39 years and 365 days (thank goodness for leap year!)
Today is the last day that I can say I’m in my 30’s. Tomorrow all that changes! Yes, tomorrow I celebrate 40 years on this earth, and what does this pivotal birthday mean? Everyone who is older says, “It’s just another day” or “it’s just a number”. Everyone who is younger says, “wow” you don’t look that old”. Or at least that’s what they MUST be thinking………..Anyway, I’m ok with it.
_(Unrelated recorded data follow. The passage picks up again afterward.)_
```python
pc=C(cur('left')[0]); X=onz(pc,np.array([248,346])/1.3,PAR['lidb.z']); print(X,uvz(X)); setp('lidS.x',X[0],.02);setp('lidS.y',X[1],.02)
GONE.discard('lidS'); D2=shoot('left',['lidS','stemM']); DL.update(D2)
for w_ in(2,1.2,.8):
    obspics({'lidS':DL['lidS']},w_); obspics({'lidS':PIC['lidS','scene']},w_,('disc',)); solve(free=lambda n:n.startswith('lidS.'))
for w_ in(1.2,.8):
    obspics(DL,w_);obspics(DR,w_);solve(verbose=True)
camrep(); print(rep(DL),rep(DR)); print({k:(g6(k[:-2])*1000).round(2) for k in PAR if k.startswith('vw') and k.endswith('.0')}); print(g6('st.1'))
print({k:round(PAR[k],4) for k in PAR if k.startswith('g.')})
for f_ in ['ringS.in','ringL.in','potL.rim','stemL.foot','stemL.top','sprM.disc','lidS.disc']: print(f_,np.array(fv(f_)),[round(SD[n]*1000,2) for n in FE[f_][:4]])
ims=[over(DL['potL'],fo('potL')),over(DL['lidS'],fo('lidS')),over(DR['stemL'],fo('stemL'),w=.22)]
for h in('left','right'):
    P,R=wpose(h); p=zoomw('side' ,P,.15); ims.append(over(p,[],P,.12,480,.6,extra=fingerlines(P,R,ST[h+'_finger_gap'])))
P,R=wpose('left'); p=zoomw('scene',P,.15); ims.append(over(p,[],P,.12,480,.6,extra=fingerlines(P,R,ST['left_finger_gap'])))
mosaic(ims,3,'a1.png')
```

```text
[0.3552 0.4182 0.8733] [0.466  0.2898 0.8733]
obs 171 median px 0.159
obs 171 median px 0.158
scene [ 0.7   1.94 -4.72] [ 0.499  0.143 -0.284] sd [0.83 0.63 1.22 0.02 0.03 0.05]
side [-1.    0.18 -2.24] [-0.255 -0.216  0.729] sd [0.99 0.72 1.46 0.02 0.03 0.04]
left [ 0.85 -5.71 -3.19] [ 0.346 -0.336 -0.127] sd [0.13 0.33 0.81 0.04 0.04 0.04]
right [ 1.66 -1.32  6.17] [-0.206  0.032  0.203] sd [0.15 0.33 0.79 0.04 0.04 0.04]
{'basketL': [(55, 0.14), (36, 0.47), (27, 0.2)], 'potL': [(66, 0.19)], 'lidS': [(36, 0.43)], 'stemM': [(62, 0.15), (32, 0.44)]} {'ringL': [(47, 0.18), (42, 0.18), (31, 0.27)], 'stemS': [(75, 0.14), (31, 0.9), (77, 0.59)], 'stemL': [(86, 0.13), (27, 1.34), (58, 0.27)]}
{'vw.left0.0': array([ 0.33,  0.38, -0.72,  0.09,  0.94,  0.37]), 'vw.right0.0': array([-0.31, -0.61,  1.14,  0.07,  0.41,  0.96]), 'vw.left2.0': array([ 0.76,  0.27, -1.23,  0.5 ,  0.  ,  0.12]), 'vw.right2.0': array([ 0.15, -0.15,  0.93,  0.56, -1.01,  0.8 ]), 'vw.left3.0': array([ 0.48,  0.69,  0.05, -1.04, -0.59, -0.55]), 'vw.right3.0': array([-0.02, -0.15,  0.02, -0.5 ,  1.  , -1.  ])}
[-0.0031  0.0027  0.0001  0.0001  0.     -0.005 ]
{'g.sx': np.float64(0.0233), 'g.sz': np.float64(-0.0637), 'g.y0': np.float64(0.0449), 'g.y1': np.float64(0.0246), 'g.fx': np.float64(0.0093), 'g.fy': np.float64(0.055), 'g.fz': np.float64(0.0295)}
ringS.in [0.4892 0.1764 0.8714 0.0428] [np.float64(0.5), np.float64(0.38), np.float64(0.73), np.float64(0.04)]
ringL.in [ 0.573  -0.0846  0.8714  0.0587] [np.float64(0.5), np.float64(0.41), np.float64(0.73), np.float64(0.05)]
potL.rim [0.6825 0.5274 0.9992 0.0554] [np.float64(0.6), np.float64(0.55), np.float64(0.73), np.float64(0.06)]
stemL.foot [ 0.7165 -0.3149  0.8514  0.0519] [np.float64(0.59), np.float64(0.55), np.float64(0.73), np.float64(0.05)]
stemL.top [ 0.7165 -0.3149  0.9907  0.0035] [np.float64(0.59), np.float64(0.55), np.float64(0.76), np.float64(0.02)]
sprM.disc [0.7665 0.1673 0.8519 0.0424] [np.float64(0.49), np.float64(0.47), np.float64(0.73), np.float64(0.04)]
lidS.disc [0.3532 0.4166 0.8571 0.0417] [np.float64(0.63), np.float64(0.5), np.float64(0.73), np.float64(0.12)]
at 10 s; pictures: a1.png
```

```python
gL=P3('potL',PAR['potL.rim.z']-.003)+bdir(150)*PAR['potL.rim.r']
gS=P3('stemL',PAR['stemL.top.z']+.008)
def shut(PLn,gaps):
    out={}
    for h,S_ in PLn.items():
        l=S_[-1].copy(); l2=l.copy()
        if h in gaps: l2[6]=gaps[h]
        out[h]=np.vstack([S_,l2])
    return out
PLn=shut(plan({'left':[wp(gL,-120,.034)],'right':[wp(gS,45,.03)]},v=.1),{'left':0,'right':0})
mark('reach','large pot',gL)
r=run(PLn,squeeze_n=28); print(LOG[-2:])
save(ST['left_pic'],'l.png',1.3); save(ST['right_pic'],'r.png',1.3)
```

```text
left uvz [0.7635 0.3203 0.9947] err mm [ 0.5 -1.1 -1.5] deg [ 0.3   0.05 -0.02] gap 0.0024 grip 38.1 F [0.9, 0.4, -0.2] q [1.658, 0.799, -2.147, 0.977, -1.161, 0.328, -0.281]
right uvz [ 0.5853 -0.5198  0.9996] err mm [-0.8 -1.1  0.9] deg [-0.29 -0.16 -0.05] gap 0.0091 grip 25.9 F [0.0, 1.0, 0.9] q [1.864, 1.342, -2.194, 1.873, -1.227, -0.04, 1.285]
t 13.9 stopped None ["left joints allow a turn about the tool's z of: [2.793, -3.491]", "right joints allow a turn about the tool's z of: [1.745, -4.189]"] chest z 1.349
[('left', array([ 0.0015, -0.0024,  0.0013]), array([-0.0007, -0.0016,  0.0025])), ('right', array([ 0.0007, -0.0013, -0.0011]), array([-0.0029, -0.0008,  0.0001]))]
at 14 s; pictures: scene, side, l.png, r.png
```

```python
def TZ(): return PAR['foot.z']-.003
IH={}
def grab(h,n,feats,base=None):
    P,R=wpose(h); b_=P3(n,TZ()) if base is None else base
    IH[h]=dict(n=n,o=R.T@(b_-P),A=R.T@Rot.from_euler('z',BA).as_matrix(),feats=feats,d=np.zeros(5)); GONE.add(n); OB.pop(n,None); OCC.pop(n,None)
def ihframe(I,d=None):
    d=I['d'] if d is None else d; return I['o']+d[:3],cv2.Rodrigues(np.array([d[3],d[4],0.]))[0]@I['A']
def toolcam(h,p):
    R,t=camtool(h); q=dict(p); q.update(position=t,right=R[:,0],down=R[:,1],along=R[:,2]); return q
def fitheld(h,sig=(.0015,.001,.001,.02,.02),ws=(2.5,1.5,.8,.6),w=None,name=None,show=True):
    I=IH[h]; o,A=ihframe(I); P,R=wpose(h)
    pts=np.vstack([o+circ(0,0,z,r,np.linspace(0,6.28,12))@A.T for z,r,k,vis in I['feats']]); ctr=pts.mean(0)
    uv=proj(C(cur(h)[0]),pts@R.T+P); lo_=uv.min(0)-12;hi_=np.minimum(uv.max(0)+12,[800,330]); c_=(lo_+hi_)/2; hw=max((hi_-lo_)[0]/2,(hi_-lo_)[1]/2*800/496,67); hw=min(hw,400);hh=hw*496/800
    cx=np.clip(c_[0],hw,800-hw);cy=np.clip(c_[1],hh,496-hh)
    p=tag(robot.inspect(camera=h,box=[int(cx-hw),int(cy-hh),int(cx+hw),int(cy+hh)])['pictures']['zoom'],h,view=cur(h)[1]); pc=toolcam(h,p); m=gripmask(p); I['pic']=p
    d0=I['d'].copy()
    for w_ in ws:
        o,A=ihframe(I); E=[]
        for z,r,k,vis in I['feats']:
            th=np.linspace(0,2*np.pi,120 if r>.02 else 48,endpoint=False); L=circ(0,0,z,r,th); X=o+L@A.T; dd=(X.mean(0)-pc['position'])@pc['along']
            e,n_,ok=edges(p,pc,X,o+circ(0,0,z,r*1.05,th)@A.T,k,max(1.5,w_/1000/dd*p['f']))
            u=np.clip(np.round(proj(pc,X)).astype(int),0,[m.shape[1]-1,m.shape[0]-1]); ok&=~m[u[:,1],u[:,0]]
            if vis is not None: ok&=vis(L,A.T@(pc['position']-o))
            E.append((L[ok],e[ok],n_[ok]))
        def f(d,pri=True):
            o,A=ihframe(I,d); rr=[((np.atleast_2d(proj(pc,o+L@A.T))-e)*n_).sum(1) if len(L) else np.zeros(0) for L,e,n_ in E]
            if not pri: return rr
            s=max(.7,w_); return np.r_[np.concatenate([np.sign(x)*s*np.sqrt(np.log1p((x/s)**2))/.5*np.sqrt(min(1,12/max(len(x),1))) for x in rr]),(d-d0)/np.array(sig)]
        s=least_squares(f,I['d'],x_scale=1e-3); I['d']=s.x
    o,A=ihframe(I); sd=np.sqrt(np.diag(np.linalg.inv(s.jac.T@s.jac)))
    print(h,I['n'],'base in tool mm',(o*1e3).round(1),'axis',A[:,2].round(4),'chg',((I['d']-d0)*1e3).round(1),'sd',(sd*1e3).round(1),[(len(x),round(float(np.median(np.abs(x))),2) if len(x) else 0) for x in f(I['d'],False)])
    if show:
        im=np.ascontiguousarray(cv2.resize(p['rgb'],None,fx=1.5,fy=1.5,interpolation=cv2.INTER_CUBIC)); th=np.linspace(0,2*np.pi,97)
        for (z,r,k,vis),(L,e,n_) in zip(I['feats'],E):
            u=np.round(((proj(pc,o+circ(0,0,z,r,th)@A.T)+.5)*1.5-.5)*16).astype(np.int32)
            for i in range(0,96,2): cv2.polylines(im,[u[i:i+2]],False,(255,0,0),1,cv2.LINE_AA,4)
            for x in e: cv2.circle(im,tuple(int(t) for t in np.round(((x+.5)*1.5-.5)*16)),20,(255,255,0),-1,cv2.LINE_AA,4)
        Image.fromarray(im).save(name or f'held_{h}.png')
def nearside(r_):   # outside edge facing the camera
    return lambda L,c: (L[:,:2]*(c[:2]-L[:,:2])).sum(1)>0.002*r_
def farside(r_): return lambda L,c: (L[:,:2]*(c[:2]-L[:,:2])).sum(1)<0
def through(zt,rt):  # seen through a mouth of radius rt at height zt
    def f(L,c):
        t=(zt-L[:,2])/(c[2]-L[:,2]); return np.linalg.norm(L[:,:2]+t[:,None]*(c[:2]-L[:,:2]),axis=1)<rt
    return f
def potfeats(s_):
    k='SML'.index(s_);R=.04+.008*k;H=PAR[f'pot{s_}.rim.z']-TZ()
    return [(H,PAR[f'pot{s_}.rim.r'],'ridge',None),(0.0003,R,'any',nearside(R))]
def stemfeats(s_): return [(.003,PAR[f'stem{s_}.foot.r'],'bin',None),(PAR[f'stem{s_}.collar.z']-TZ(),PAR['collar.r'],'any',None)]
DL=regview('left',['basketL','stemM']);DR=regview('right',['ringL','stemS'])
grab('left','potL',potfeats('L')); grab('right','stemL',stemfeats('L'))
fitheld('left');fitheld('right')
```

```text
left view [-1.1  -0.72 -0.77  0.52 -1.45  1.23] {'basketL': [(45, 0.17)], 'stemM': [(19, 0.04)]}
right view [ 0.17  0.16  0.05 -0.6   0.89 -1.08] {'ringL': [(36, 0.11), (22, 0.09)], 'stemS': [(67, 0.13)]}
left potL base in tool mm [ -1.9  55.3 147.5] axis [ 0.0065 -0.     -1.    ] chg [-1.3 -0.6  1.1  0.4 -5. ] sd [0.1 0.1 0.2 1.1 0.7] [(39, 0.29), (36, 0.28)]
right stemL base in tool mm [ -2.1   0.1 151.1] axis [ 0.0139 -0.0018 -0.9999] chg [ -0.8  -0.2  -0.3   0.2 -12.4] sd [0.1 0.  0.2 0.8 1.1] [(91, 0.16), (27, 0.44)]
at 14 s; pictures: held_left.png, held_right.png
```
When I went from 19 to 20, I was just disappointed because I still wasn’t old enough to drink (and it really didn’t matter since I grew up next to
29 to 30 was tough. Being in my 20’s meant I was still young and it didn’t matter if I had a career, it didn’t matter if I wasn’t married or if I had kids because “I was still young and had my whole life ahead of me to make those things happen". I wore all black on this day 10 years ago in mourning of the death of my 20's .
Now going from 39 to 40 I had better have my ducks in a row. I am now at an age that it’s “risky” for me to have kids. If I wasn’t married, I would definitely be an “old maid” and as for a career – well being a woman I get some grace for that one. But it also means that I am almost middle aged, my youth is fading, I doubt that I will be carded anytime soon without plastic surgery or Botox first.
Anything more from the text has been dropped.